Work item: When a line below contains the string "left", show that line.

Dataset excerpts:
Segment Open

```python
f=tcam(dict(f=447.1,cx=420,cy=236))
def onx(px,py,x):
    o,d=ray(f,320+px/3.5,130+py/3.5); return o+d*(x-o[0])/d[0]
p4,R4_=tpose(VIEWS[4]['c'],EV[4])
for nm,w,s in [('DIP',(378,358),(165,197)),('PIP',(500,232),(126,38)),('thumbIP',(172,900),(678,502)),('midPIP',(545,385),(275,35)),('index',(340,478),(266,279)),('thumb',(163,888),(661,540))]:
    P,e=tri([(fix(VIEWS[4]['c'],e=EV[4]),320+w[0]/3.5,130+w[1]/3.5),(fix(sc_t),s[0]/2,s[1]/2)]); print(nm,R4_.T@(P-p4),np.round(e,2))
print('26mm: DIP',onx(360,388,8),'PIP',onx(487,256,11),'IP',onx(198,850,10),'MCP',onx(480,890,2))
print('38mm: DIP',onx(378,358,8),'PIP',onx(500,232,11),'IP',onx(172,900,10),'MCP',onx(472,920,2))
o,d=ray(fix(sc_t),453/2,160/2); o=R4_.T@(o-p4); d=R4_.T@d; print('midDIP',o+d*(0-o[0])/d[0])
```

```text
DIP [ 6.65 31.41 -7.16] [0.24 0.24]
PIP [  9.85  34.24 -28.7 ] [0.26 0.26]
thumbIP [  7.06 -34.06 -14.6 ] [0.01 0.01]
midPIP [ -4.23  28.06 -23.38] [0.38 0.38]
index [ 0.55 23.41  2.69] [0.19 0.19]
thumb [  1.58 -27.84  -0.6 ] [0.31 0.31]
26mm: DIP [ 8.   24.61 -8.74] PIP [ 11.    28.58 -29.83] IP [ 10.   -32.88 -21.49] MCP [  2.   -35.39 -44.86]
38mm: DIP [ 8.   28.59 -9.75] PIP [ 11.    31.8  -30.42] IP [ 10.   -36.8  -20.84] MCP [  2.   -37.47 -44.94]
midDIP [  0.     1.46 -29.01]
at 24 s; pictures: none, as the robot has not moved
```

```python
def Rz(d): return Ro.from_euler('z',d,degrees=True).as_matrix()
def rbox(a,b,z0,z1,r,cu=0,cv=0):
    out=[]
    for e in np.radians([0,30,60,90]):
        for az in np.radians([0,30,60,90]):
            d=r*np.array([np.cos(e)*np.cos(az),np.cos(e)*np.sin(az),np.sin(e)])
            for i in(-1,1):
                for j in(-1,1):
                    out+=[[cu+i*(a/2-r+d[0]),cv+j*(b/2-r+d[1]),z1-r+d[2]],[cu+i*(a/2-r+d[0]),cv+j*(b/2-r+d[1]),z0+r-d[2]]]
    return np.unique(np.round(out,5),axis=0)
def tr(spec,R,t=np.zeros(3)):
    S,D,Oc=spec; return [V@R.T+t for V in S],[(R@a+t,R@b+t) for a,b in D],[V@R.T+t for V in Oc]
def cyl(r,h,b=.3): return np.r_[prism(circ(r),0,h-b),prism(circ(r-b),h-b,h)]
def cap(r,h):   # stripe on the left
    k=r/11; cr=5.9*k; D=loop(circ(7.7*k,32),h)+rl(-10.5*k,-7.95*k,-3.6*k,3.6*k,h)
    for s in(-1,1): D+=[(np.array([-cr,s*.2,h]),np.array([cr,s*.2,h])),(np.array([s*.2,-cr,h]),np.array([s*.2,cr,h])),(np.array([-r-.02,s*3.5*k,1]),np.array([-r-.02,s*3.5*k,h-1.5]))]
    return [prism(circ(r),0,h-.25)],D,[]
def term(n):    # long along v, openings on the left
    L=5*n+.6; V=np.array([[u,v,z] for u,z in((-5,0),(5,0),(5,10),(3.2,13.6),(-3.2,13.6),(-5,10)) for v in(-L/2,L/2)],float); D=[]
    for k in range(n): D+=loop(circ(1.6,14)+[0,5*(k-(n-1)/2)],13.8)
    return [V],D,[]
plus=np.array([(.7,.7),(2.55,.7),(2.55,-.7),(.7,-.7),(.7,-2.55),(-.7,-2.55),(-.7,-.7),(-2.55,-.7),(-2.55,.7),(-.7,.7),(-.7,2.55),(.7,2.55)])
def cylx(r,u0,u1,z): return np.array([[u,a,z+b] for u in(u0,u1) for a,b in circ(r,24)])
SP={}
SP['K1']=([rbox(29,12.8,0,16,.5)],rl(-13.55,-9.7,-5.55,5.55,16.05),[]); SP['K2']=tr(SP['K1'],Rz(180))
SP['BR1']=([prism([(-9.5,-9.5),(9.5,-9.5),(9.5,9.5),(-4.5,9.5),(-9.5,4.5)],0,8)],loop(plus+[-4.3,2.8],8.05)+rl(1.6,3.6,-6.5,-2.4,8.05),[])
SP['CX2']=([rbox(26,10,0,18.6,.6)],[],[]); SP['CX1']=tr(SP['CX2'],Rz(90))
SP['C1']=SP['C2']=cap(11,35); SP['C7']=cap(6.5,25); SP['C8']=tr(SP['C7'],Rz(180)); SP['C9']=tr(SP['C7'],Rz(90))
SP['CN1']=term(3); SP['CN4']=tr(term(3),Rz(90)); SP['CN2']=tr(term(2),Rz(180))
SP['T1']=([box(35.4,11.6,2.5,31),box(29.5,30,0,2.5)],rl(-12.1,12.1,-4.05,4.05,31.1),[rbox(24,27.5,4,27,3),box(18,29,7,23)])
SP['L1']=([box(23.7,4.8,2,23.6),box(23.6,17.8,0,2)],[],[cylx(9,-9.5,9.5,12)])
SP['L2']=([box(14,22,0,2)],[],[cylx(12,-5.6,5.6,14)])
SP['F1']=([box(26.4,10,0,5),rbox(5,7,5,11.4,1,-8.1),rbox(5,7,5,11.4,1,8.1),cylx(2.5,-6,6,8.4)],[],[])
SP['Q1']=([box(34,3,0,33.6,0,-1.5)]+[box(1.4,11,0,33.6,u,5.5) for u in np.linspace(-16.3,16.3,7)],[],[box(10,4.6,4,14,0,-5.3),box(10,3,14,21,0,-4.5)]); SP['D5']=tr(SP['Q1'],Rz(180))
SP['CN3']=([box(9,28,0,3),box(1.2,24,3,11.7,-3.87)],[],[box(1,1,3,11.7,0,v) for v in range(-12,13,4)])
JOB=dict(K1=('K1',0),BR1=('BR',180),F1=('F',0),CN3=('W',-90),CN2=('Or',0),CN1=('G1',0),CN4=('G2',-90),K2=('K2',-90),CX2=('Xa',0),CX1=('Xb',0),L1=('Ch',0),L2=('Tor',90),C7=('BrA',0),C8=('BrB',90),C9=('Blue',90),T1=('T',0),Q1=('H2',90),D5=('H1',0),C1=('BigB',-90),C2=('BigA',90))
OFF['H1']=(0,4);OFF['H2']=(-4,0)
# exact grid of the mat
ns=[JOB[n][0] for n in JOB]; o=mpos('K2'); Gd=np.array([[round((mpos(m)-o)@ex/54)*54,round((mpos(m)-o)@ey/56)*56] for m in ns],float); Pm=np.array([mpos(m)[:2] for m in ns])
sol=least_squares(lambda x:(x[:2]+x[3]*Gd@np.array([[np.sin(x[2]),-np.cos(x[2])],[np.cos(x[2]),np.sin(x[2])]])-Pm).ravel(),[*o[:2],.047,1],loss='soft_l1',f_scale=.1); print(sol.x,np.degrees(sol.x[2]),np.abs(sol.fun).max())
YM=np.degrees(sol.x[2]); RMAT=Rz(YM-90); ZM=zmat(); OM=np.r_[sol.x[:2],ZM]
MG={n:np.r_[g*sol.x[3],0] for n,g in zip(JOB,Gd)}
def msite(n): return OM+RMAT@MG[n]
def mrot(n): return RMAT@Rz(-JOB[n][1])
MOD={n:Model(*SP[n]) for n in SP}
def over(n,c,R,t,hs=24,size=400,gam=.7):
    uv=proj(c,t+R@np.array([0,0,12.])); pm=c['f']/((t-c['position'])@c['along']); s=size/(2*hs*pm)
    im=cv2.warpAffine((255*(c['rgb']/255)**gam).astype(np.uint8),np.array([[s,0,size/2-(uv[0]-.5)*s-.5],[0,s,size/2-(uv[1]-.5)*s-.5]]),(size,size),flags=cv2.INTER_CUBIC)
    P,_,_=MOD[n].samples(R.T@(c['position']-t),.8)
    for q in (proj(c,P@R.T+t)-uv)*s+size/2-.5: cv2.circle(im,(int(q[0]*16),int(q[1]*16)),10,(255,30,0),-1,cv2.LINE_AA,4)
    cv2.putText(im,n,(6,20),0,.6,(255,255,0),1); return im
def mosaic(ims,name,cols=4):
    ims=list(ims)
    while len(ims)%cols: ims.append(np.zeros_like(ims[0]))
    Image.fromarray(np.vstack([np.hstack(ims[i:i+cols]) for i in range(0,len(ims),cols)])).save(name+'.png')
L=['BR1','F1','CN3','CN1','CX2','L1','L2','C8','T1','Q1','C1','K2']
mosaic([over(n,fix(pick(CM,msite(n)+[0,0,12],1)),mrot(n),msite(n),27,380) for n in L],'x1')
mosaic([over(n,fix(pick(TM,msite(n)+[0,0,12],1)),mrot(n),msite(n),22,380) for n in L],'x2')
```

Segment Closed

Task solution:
def cap(r,h):   # stripe on the left
def term(n):    # long along v, openings on the left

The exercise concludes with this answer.